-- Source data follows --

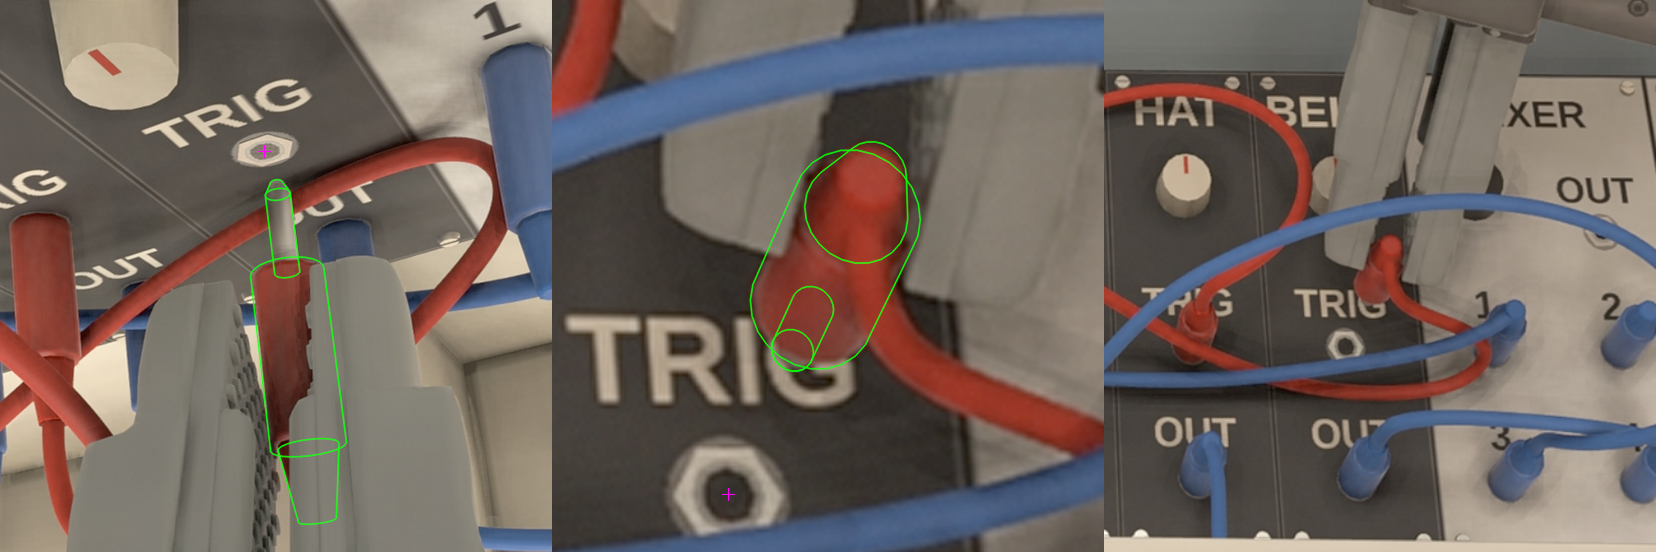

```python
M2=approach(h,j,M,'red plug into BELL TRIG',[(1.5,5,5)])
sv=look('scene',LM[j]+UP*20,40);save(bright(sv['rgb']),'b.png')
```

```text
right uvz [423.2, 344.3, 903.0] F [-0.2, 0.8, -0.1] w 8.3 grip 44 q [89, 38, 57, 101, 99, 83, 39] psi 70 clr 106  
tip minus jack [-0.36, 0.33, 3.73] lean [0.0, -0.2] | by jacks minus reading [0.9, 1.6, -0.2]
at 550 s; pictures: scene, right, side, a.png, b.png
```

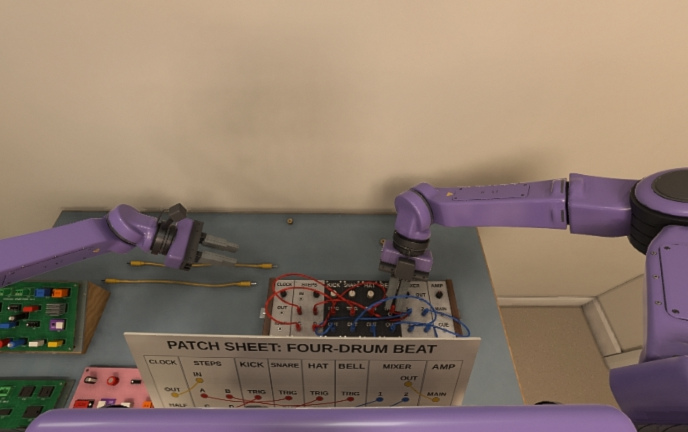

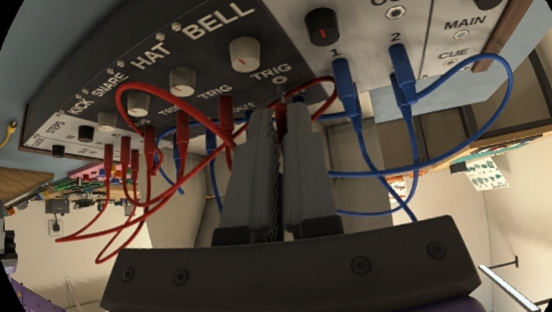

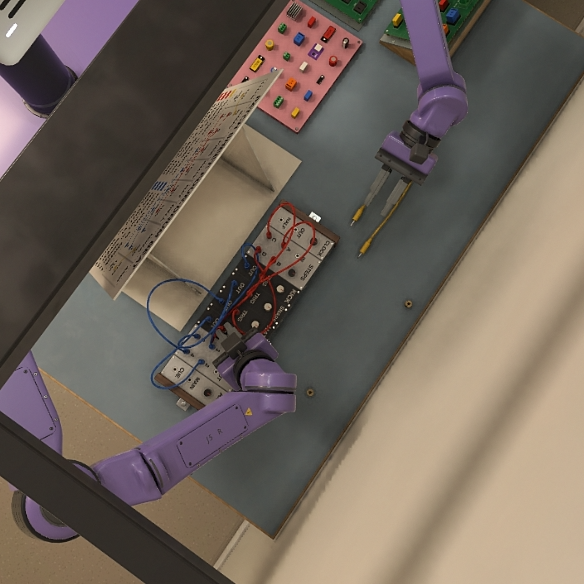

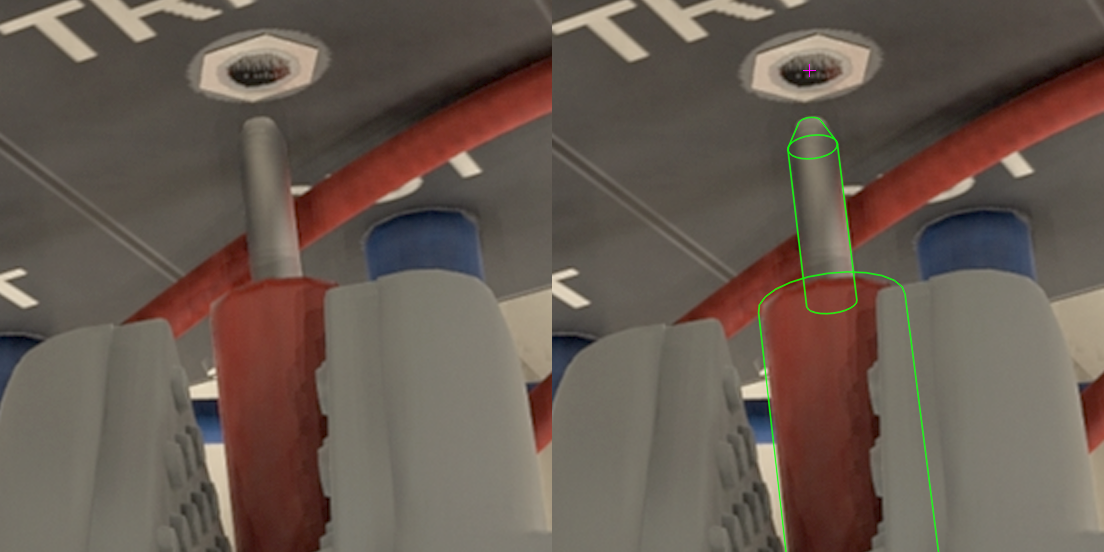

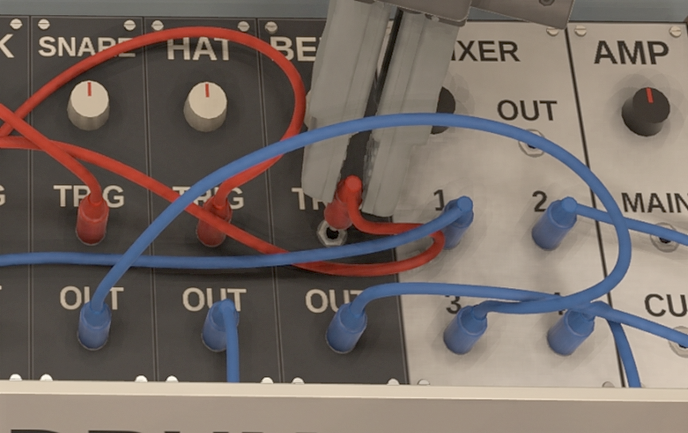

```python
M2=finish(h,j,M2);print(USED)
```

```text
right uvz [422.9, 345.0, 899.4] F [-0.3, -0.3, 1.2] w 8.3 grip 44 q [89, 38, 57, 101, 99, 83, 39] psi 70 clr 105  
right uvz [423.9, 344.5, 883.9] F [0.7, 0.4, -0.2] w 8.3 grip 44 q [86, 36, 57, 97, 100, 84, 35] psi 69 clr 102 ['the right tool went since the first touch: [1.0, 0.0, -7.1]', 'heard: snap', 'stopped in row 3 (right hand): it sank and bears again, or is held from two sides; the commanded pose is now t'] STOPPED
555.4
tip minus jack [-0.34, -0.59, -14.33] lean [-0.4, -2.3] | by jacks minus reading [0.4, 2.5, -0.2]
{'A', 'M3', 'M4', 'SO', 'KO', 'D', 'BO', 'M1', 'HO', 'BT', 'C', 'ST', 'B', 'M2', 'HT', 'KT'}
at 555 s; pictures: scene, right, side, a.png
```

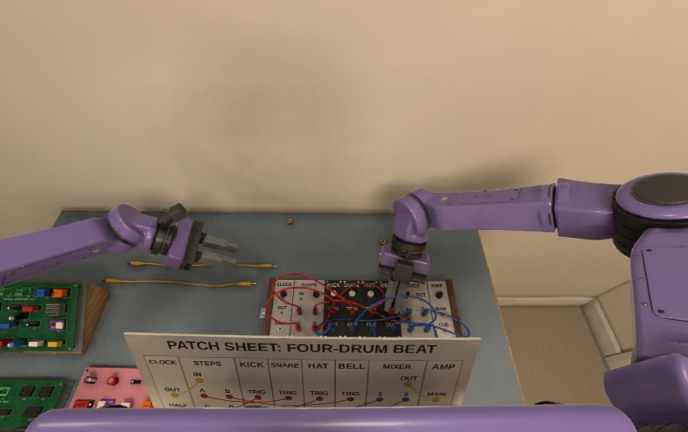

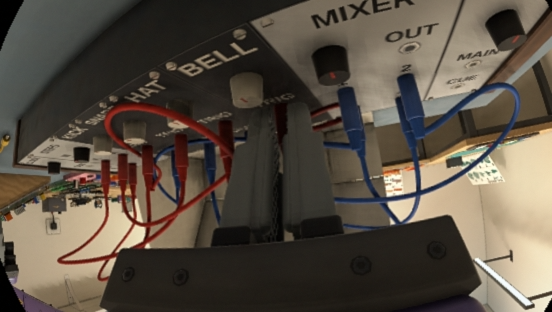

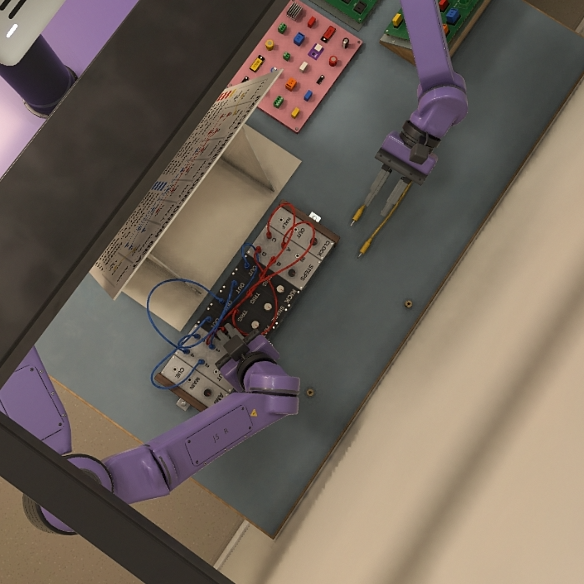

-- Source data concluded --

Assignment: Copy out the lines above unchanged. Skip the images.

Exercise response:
```python
M2=approach(h,j,M,'red plug into BELL TRIG',[(1.5,5,5)])
sv=look('scene',LM[j]+UP*20,40);save(bright(sv['rgb']),'b.png')
```

```text
right uvz [423.2, 344.3, 903.0] F [-0.2, 0.8, -0.1] w 8.3 grip 44 q [89, 38, 57, 101, 99, 83, 39] psi 70 clr 106  
tip minus jack [-0.36, 0.33, 3.73] lean [0.0, -0.2] | by jacks minus reading [0.9, 1.6, -0.2]
at 550 s; pictures: scene, right, side, a.png, b.png
```






```python
M2=finish(h,j,M2);print(USED)
```

```text
right uvz [422.9, 345.0, 899.4] F [-0.3, -0.3, 1.2] w 8.3 grip 44 q [89, 38, 57, 101, 99, 83, 39] psi 70 clr 105  
right uvz [423.9, 344.5, 883.9] F [0.7, 0.4, -0.2] w 8.3 grip 44 q [86, 36, 57, 97, 100, 84, 35] psi 69 clr 102 ['the right tool went since the first touch: [1.0, 0.0, -7.1]', 'heard: snap', 'stopped in row 3 (right hand): it sank and bears again, or is held from two sides; the commanded pose is now t'] STOPPED
555.4
tip minus jack [-0.34, -0.59, -14.33] lean [-0.4, -2.3] | by jacks minus reading [0.4, 2.5, -0.2]
{'A', 'M3', 'M4', 'SO', 'KO', 'D', 'BO', 'M1', 'HO', 'BT', 'C', 'ST', 'B', 'M2', 'HT', 'KT'}
at 555 s; pictures: scene, right, side, a.png
```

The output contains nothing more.